Stereopsis is depth perception based on binocular vision. Because our eyes are in different locations, they have slightly different views of the world. The brain used these differences to calculate depth.

  • Binocular Disparity: The slight difference in the images seen by the left and right eyes, providing the primary cue for stereopsis.

  • Horopter: An imaginary surface where objects fall on corresponding points of the retina, resulting in zero disparity.

  • Crossed Disparity: Objects closer than the horopter have crossed disparity; their representations on the retinas are farther apart than the foveas.

  • Uncrossed Disparity: Objects farther than the horopter have uncrossed disparity; their representations on the retinas are closer together than the foveas.

  • Accuracy: Stereopsis is very accurate within a certain range. At one meter, humans can distinguish objects that are 1mm closer.

Correspondence Problem

The correspondence problem is how the brain matches the images from the two eyes. To solve this, the brain does not require scene segmentation before matching corresponding objects meaning that the process occurs rapidly and efficiently. How does brain know which points in the left and right images arise from the same object in the world?

Random Dot Stereograms

Random dot stereograms demonstrate that the brain can solve the correspondence problem for many random dots simultaneously. This is an example of parallel processing in the cortex where it does not depend on scene segmentation. In other words, structure can be perceived from disparity alone.

Stereo Vision in V1

To compute stereo depth, the brain needs to compute disparity, and requires cells that have inputs from both eyes.

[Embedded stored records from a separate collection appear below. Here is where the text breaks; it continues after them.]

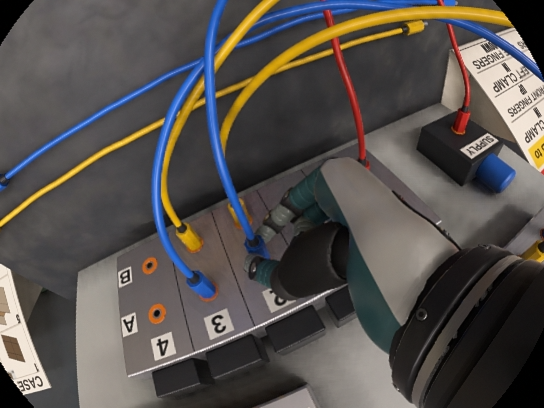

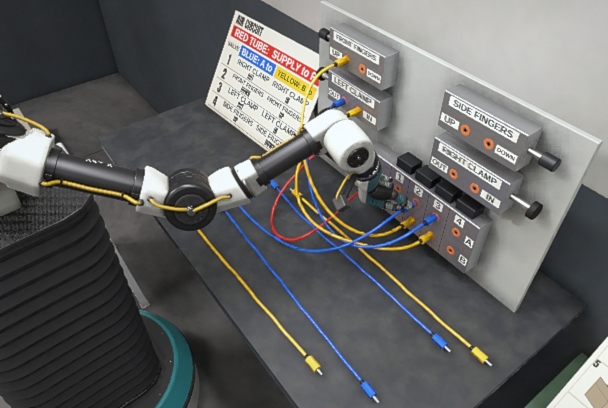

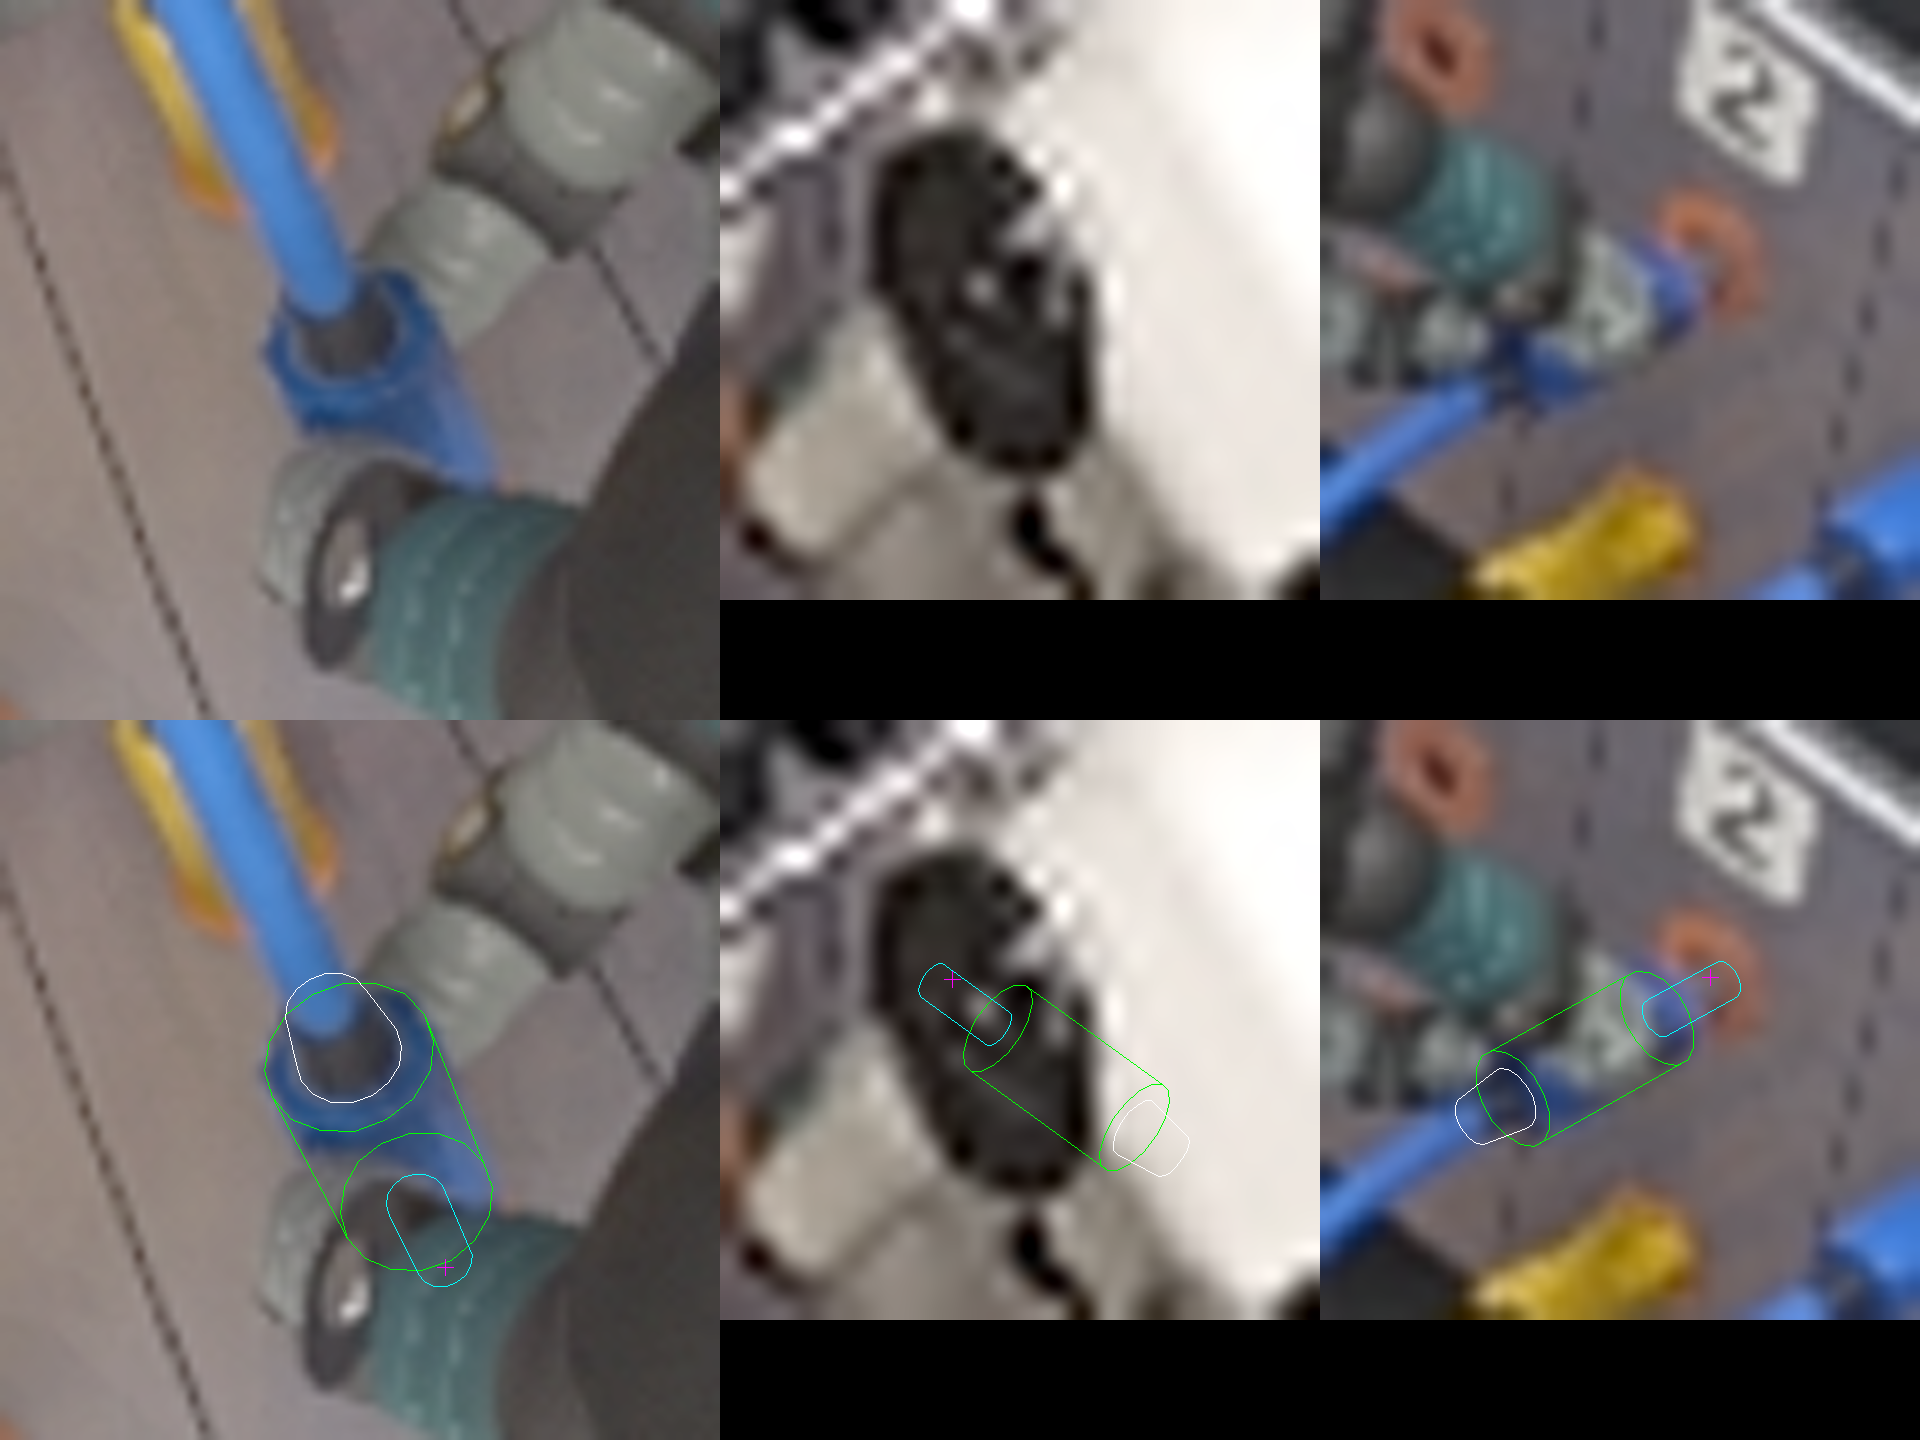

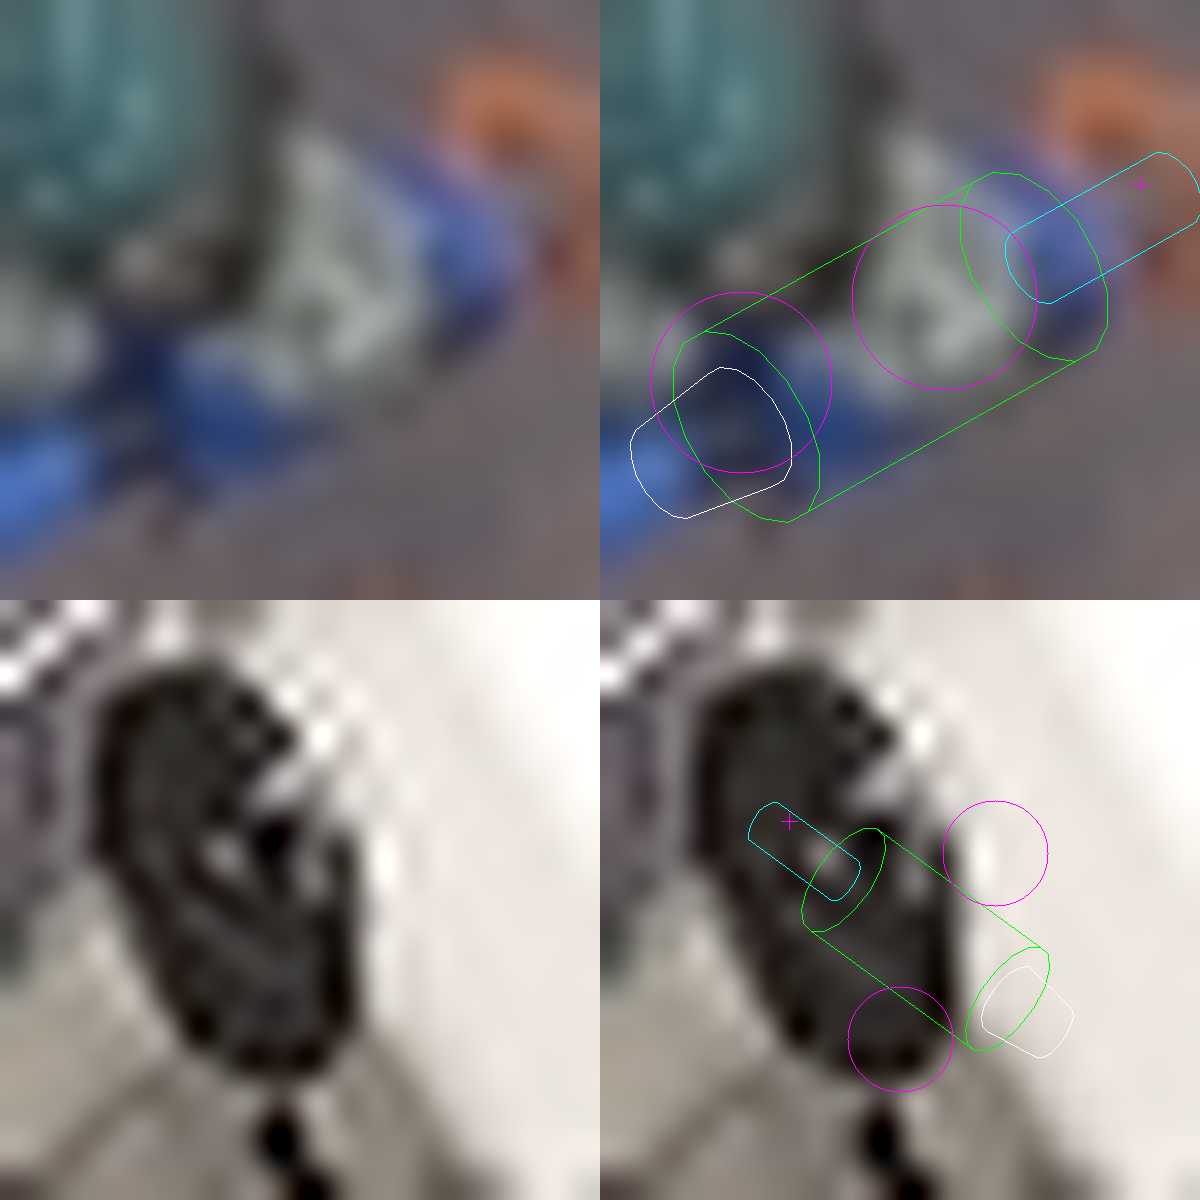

  • Ocular Dominance Columns: In V1, cells are organized into ocular dominance columns. Cells in the center of these columns tend to be monocular.

  • Binocular Cells: Many binocular cells exist in V1, which have receptive fields in each eye. These cells are selective for different amounts of disparity and signal relative depth.

Amblyopia

Amblyopia, or lazy eye, occurs when there is abnormal binocular experience early in life. This can cause a shift in ocular dominance, where more cells respond to the dominant eye, and fewer cells respond to the weaker eye. Research into amblyopia examines neuronal responses to loss of input, which is relevant to sensory loss, stroke, trauma, and neurological disease. The goal is to understand if and how the brain can be retrained to a normal state.

Conclusion

Motion and depth perception are critical for interacting with the world. Motion is extracted by relatively simple neuronal models, with processing occurring in cortical areas like MT. The brain compensates for eye movements using mechanisms such as efferent copy. Depth perception relies on both monocular and binocular cues, with disparity-selective cells in V1 playing a key role in stereopsis. Research in these areas continues to provide insights into how the brain processes visual information and how these processes relate to conscious perception.